The DizzyQuest enables the opportunity to give additional insights in fluctuation of symptoms during a specific time period (e.g., day or week), and to investigate the appearance of symptoms in relation to psychosocial context (Table 2). Figure 2a, b present examples of the association of imbalance and general well-being during a day (Fig. 2a) and a month (Fig. 2b) in a patient with Menière’s disease, as a representative sample of results obtained in this study. Figure 3 presents the average scores of all 10 administered within-day-questionnaires during six consecutive days regarding imbalance and general well-being in the same patient. These figures show that with the DizzyQuest, it is possible to calculate correlations between the appearance of symptoms and their context, on an individual and group level (see below “Appearance of neuro-otological symptoms in relation to psychosocial context”).

A subset of the study population was loss-to-follow-up. This implies that results are only a reflection of the patients that completed the whole 4-week study period. Whether this has induced any selection bias, cannot be ruled out. Furthermore, completing the questionnaires might take some time, especially in the beginning. However, bothersome time consumption was not measured in this study. After familiarization with the questionnaires, time to complete each questionnaire dropped to on average 2 min, according to the patients’ feedback.

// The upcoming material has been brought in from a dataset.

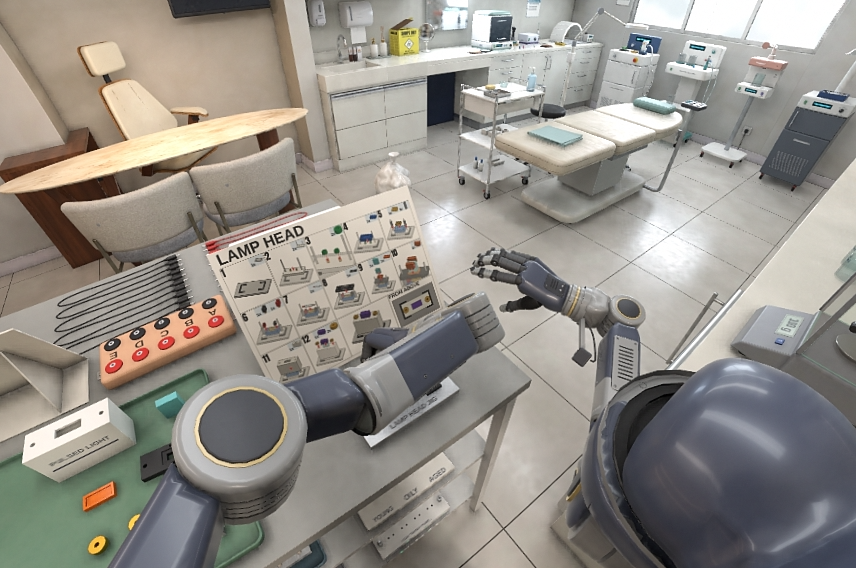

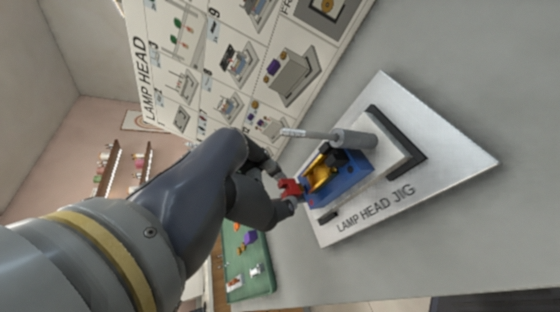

In this first article about the DizzyQuest, it would have been preferred to also report on its content and construct validity. However, since the development of the DizzyQuest was a very long and thorough process according to the COSMIN guidelines [60], it was decided to report this separately in an article fully devoted to the validity of the DizzyQuest (manuscript in preparation).

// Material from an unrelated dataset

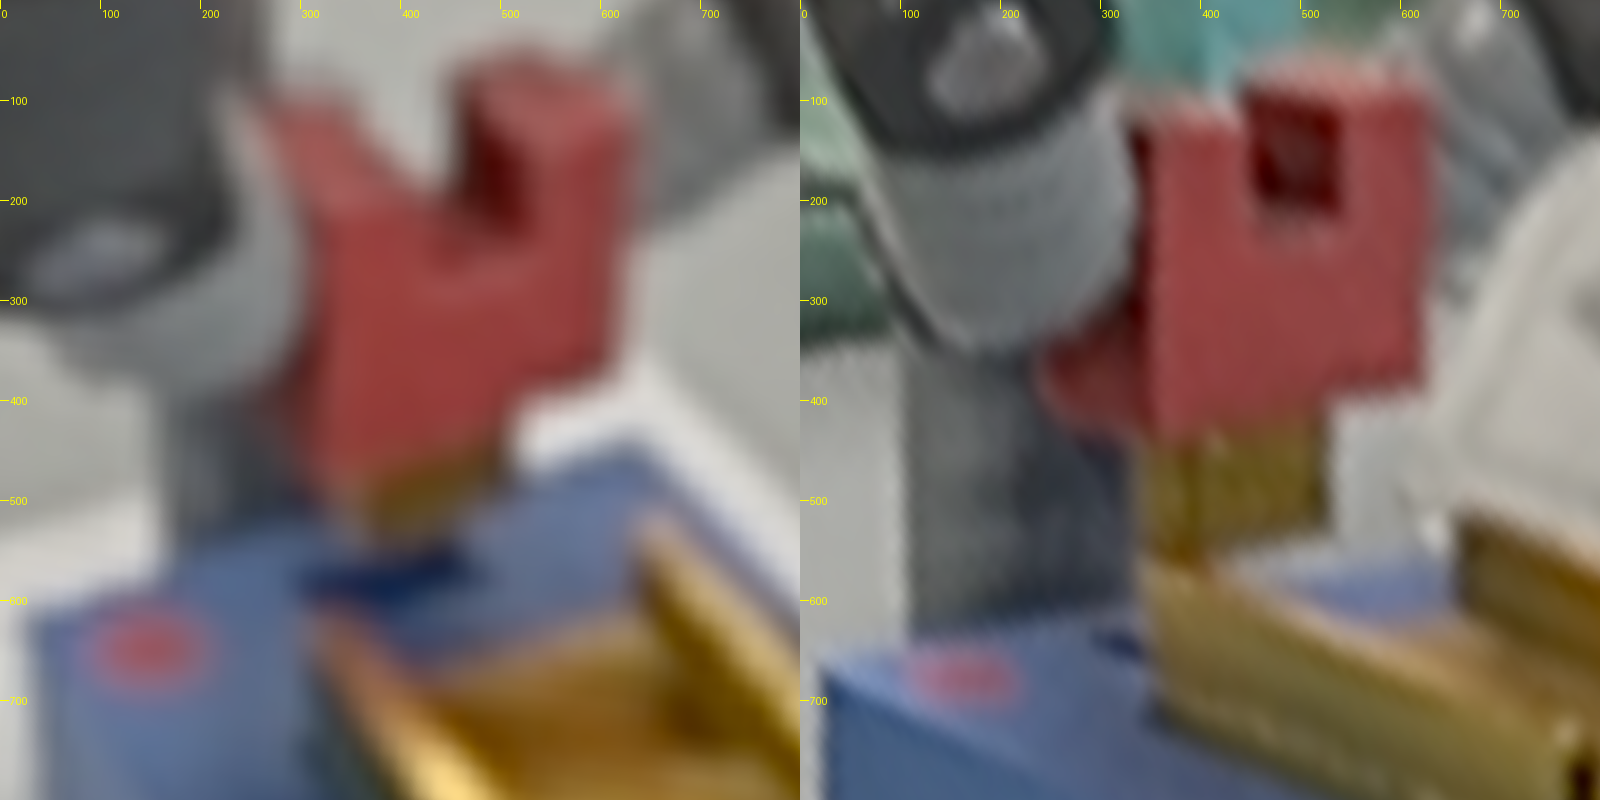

To fully capture symptoms of patients and their psychosocial context, focus groups were recently conducted, in which the questionnaires were discussed in a standardized way [56, 61]. Patients and doctors got the opportunity to include, exclude and rephrase questionnaire items. These results will be implemented in the updated version of the DizzyQuest. Furthermore, the DizzyQuest should also be validated, including comparison to currently used questionnaires like the DHI and HADS (concurrent validity), and it should be translated into multiple languages. Preliminary observations showed in some cases discrepancies between reported symptoms in the within-day-questionnaire and the evening-questionnaire (data not shown). This is probably due to the different nature of the questionnaires (momentary versus retrospective design) and their timing (multiple times a day versus only one time during the evening).

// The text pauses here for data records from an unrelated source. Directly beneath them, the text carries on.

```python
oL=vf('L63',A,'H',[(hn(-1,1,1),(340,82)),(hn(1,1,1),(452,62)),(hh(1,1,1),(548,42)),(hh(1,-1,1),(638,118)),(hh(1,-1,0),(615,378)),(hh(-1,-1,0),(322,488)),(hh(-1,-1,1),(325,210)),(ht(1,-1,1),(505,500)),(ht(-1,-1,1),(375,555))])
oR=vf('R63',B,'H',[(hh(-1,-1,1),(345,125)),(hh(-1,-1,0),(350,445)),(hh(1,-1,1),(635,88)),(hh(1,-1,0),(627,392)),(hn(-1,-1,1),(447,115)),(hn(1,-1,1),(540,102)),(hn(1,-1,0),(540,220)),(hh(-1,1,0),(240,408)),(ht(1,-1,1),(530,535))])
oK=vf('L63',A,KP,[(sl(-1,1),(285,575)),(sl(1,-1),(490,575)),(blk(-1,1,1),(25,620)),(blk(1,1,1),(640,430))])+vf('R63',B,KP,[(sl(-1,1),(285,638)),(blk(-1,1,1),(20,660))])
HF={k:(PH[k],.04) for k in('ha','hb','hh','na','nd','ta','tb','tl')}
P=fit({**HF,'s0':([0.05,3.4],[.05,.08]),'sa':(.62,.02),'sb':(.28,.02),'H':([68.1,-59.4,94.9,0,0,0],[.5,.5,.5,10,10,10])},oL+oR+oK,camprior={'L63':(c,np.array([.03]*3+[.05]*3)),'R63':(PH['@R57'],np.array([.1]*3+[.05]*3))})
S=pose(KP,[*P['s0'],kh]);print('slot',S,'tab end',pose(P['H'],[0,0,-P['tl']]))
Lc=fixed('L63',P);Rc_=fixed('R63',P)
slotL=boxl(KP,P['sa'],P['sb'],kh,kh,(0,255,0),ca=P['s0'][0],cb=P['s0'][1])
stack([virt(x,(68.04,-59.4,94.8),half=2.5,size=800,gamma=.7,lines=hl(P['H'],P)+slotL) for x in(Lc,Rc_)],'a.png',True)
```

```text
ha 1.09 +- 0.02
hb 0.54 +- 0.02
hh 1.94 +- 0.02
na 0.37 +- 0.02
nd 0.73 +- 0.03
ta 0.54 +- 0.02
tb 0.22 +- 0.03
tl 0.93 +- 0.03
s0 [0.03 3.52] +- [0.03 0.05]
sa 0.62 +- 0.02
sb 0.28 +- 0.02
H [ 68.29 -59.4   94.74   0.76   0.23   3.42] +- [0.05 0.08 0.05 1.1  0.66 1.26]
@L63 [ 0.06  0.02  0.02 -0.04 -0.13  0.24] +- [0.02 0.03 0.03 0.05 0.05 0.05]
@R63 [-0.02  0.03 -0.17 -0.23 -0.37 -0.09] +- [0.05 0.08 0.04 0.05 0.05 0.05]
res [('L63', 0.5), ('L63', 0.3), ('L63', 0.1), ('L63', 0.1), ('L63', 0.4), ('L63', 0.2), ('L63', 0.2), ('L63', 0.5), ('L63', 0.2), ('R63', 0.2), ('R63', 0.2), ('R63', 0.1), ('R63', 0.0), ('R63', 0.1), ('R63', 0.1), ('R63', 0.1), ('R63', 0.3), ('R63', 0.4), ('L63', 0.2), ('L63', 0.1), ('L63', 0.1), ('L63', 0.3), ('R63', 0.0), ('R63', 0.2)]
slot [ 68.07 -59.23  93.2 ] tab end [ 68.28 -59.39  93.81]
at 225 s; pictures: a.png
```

Moreover, recent technological innovations resulted in portable hearing tests [62], video-oculography goggles for home use [63] and wearable movement sensors [64]. Simultaneous data-acquisition of these devices in combination with the DizzyQuest during daily life, might result in clinically useful insights regarding the correlation between subjective symptoms and objective measurements in patients with vestibular disorders. Finally, it should be noted that the frequency of administering the DizzyQuest questionnaires is not fixed. For example, in this study the within-day-questionnaire was administered 10 times a day for 1 week. However, this could be changed to e.g., 6 times a day for 2 weeks. Currently, two versions of the DizzyQuest are being developed for use in the near future: an updated extensive version for research including all questionnaires mentioned in this study, and a short DizzyQuest including only the evening- and attack-questionnaire. This latter should be able to serve as a standardized vestibular diary with relatively little retrospectivity, but without the burden of the within-day-questionnaire. However, it should be noted that not using momentary assessments might decrease the sensitivity and the ability to investigate symptom appearance in relation to psychosocial context [65].